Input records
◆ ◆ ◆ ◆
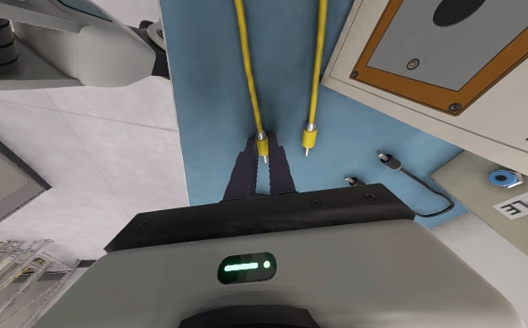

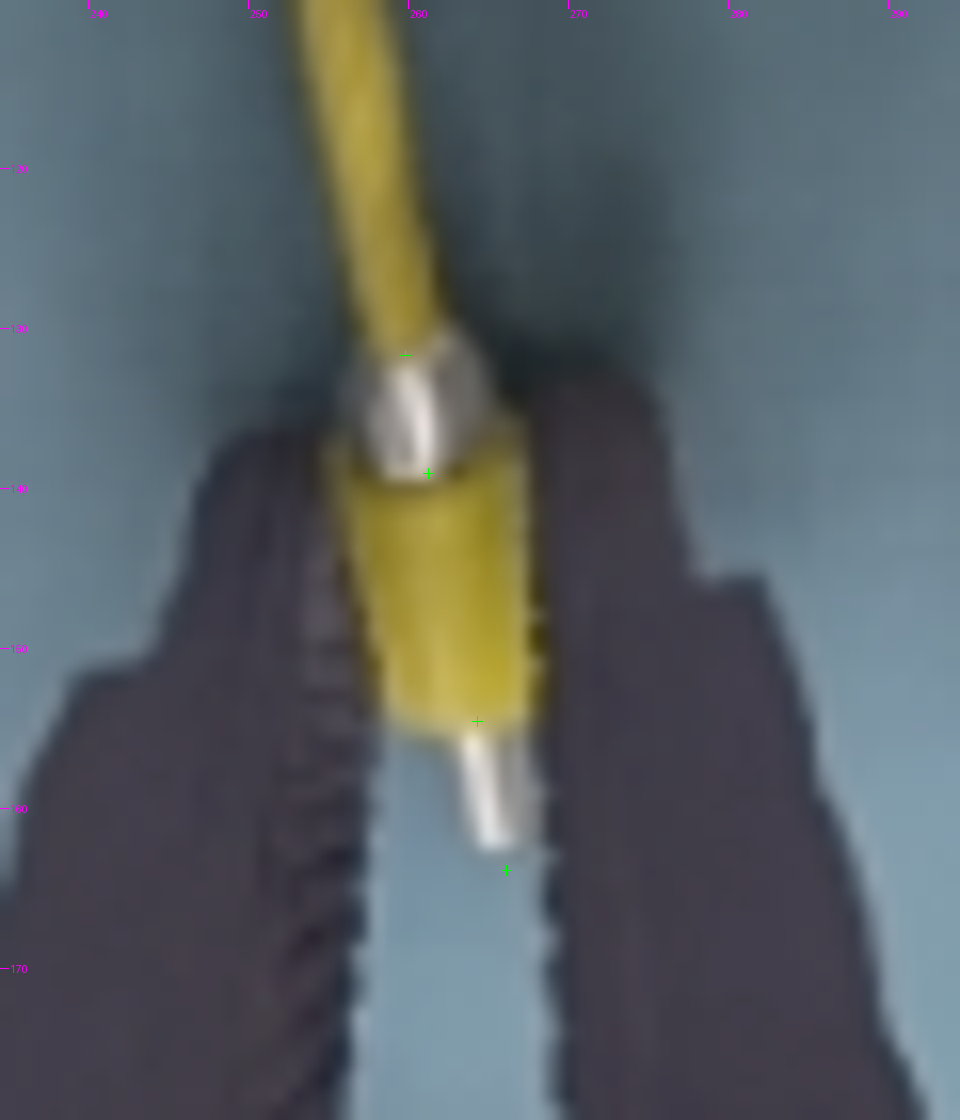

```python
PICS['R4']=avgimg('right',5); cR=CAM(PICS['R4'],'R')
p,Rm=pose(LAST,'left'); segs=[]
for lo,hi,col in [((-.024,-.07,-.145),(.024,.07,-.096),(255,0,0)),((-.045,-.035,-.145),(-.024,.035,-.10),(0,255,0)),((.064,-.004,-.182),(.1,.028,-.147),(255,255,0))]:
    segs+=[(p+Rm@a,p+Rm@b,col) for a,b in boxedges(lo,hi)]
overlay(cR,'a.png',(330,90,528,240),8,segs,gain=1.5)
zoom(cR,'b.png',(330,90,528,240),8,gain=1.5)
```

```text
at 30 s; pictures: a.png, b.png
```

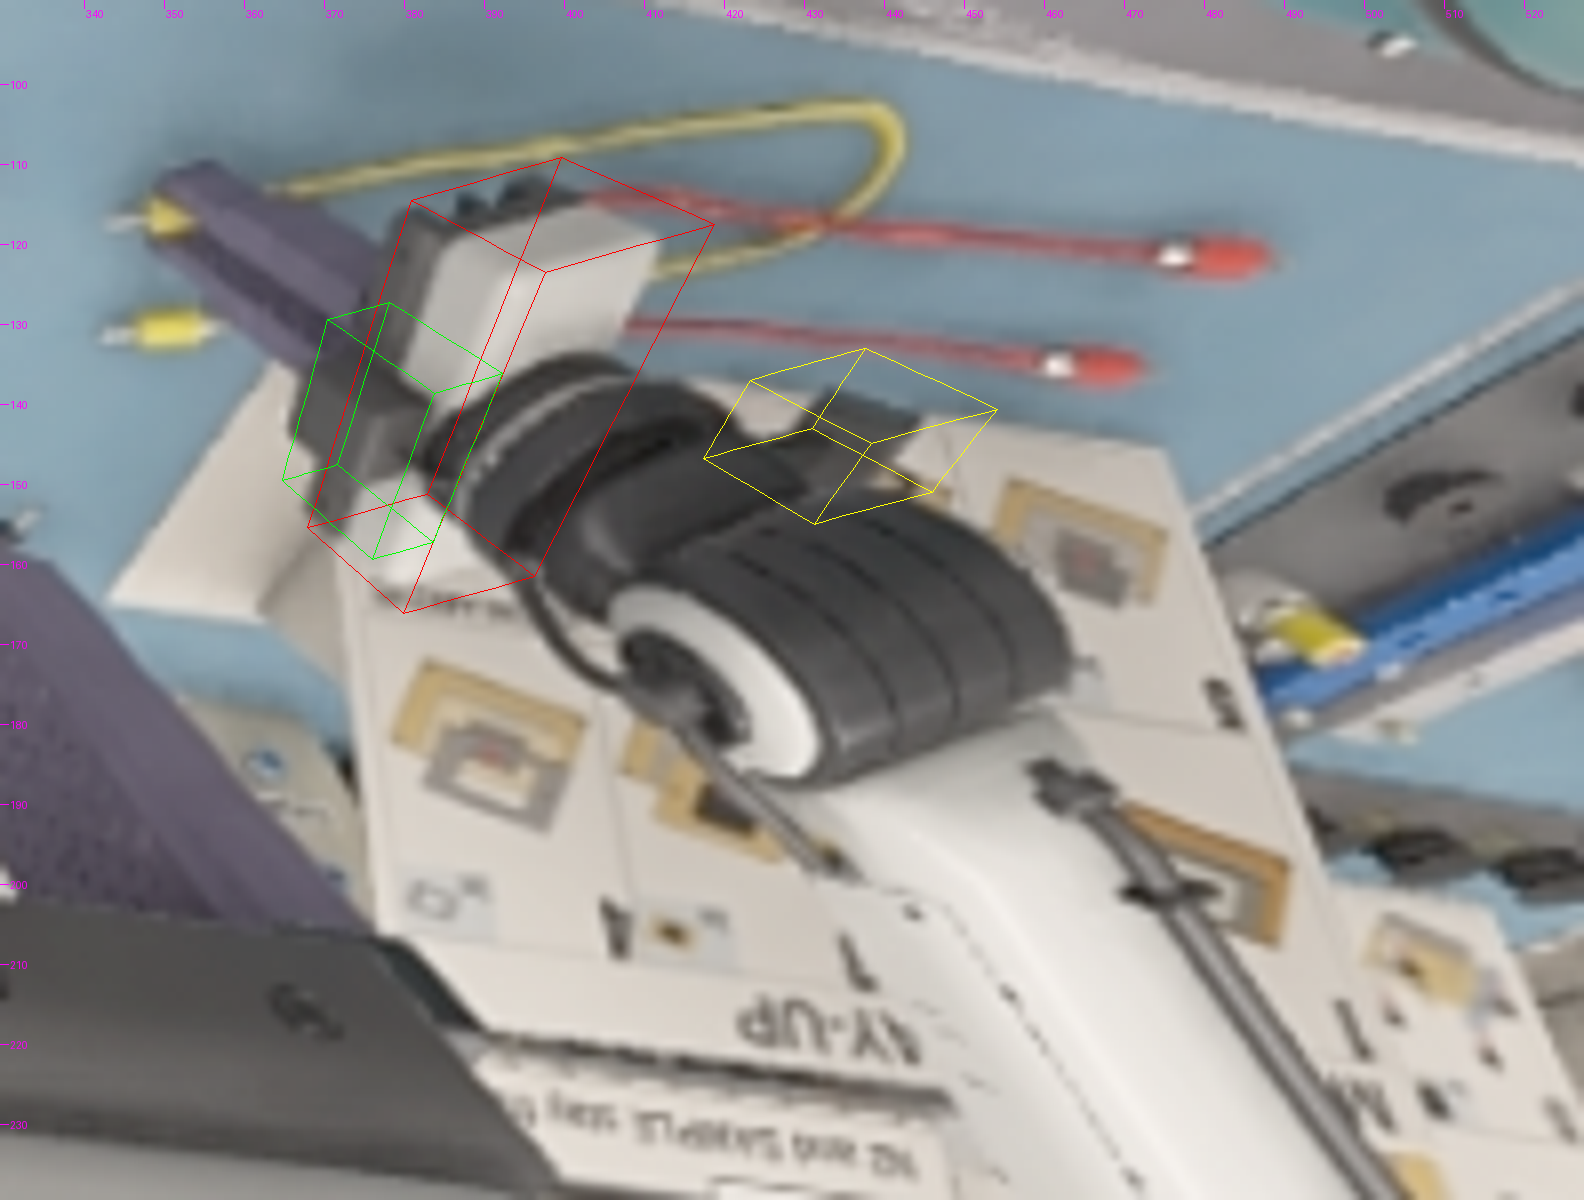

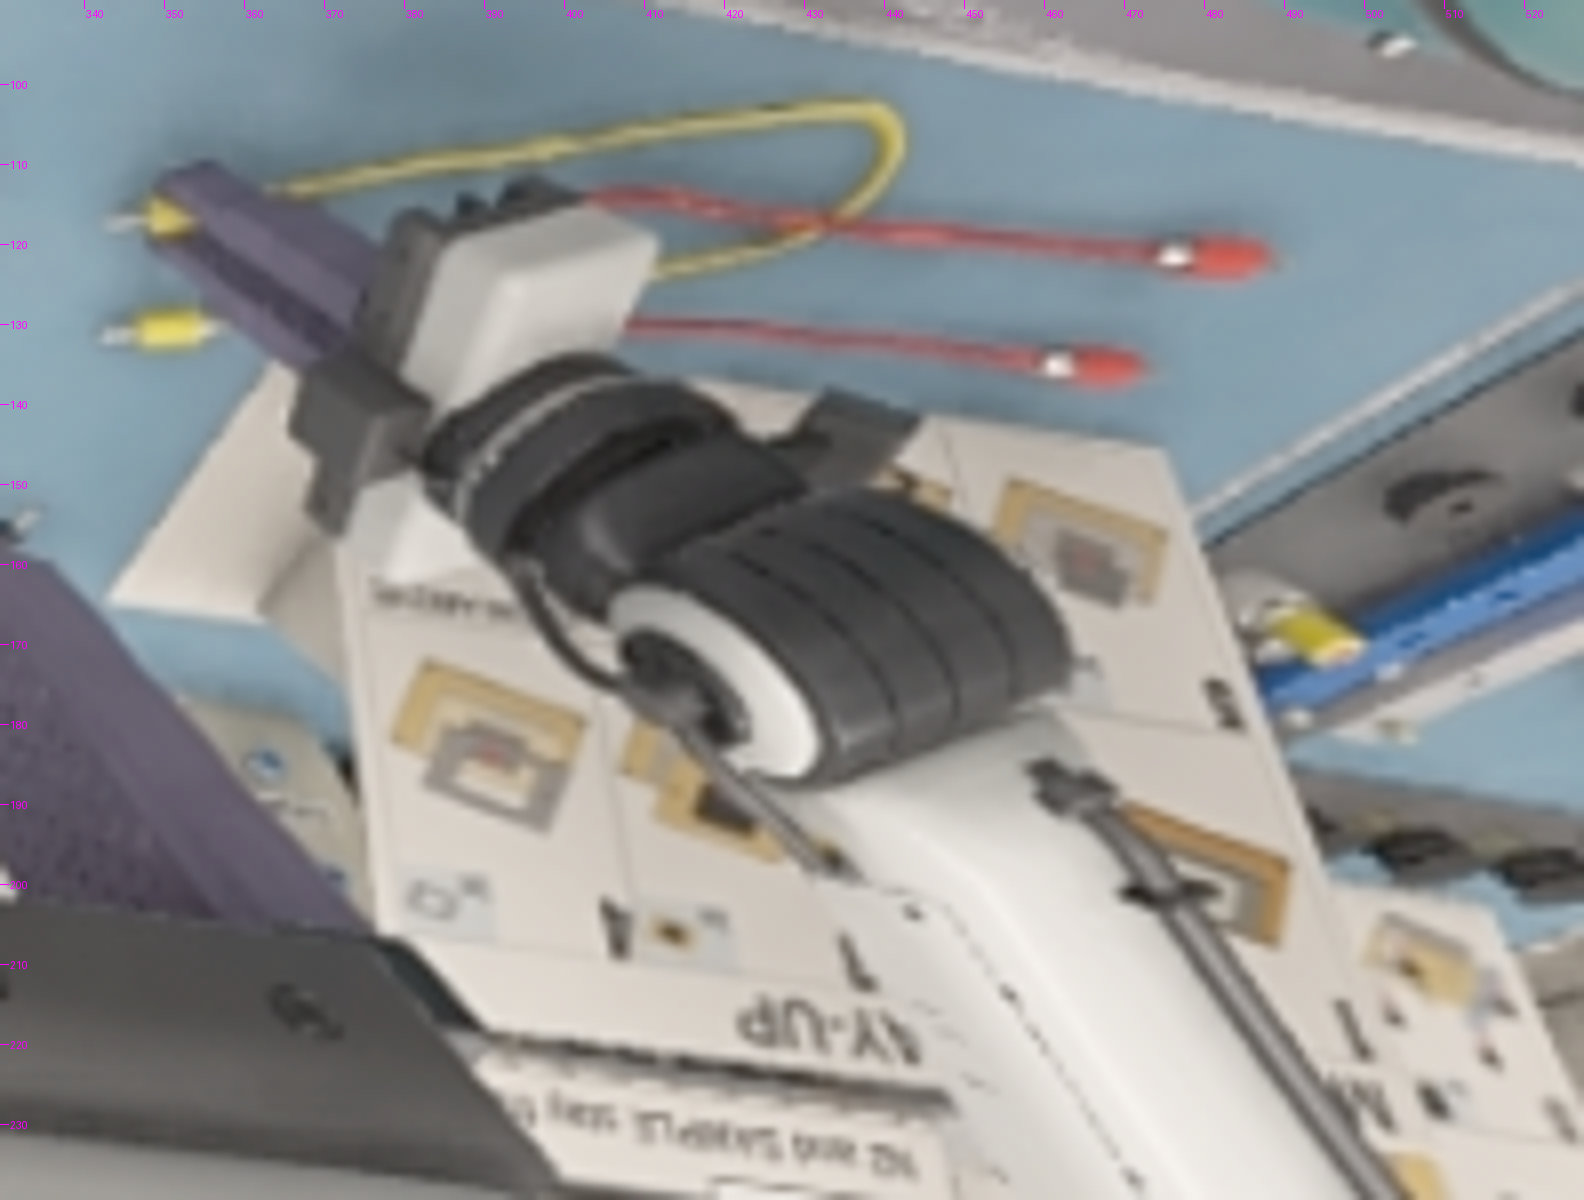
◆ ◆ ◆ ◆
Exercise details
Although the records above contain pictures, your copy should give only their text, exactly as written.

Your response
```python
PICS['R4']=avgimg('right',5); cR=CAM(PICS['R4'],'R')
p,Rm=pose(LAST,'left'); segs=[]
for lo,hi,col in [((-.024,-.07,-.145),(.024,.07,-.096),(255,0,0)),((-.045,-.035,-.145),(-.024,.035,-.10),(0,255,0)),((.064,-.004,-.182),(.1,.028,-.147),(255,255,0))]:
    segs+=[(p+Rm@a,p+Rm@b,col) for a,b in boxedges(lo,hi)]
overlay(cR,'a.png',(330,90,528,240),8,segs,gain=1.5)
zoom(cR,'b.png',(330,90,528,240),8,gain=1.5)
```

```text
at 30 s; pictures: a.png, b.png
```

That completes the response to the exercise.